The logic is this, it seems to me, Cessna was on the fence with CA, but was willing to keep trying to make it more profitable. Then the union gets voted in, and Cessna says, "That's it, now we have an additional financial burden which makes CA a bad bet, so lets dump it." That's what I think happened. Sometimes B causes A, when A was close to happening anyway.
 
God damn get over yourself. The shear existence of the union, the creation of a split pilot group because and from the Union, The company having to expend time, money, manpower to deal with first the threat of and then the actual Union. the Unknown real dollar impact of having a non profit making cost to the companies bottom line called a Union, having to quell the anguish and the angst of the REAL customers that actually pay the bills feelings towards first the threat of a union then the actuality of the Union ( they all are smart folks that KNOW THE UNION WILL COAST THEM MONEY) so having to deal with the why the hell should I stay with your union company when it will cost me more.

There are so many damn things the union has done to the CA bottom line. Again you wont like these and WILL fufu them as BS but they are the tangible intangible facts Union always bring. But you have never done more than be a leach on a company and as such know nothing as to the damage a union really does........

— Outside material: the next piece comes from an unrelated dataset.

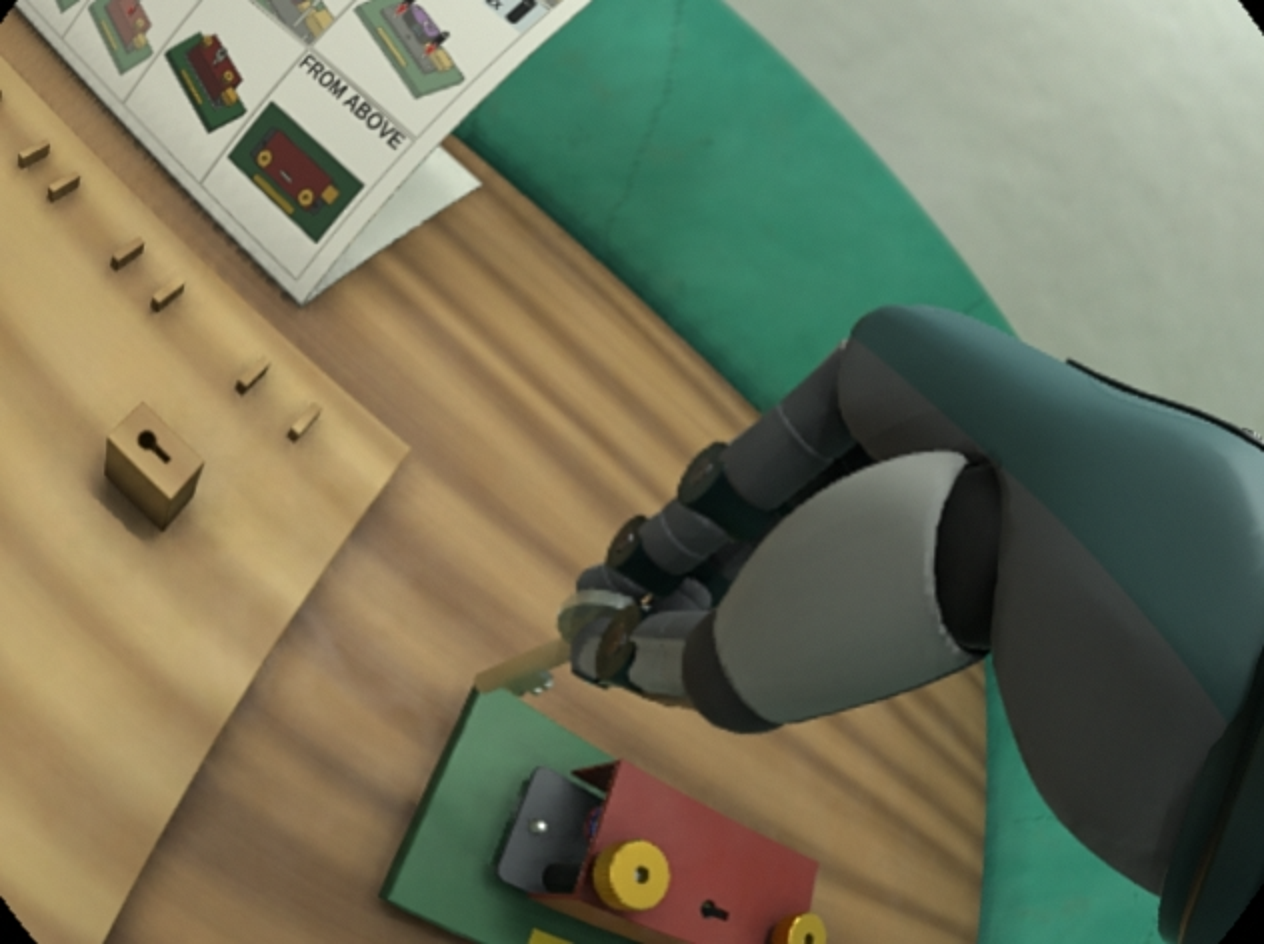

I guess he really was that stupid. I don't have the patience to deal with these first graders as well as you do Rigger. Nice job.
 
God damn get over yourself. The shear existence of the union, the creation of a split pilot group because and from the Union, The company having to expend time, money, manpower to deal with first the threat of and then the actual Union. the Unknown real dollar impact of having a non profit making cost to the companies bottom line called a Union, having to quell the anguish and the angst of the REAL customers that actually pay the bills feelings towards first the threat of a union then the actuality of the Union ( they all are smart folks that KNOW THE UNION WILL COAST THEM MONEY) so having to deal with the why the hell should I stay with your union company when it will cost me more.

There are so many damn things the union has done to the CA bottom line. Again you wont like these and WILL fufu them as BS but they are the tangible intangible facts Union always bring. But you have never done more than be a leach on a company and as such know nothing as to the damage a union really does........

Right on. This seems to be self evident, but not to Union people who don't understand corporate boards expect profit and the prospect of making future profit. The purpose of a company's existence is not to provide jobs at the expense of a profitable return for the investors. Rigger, you are a good man.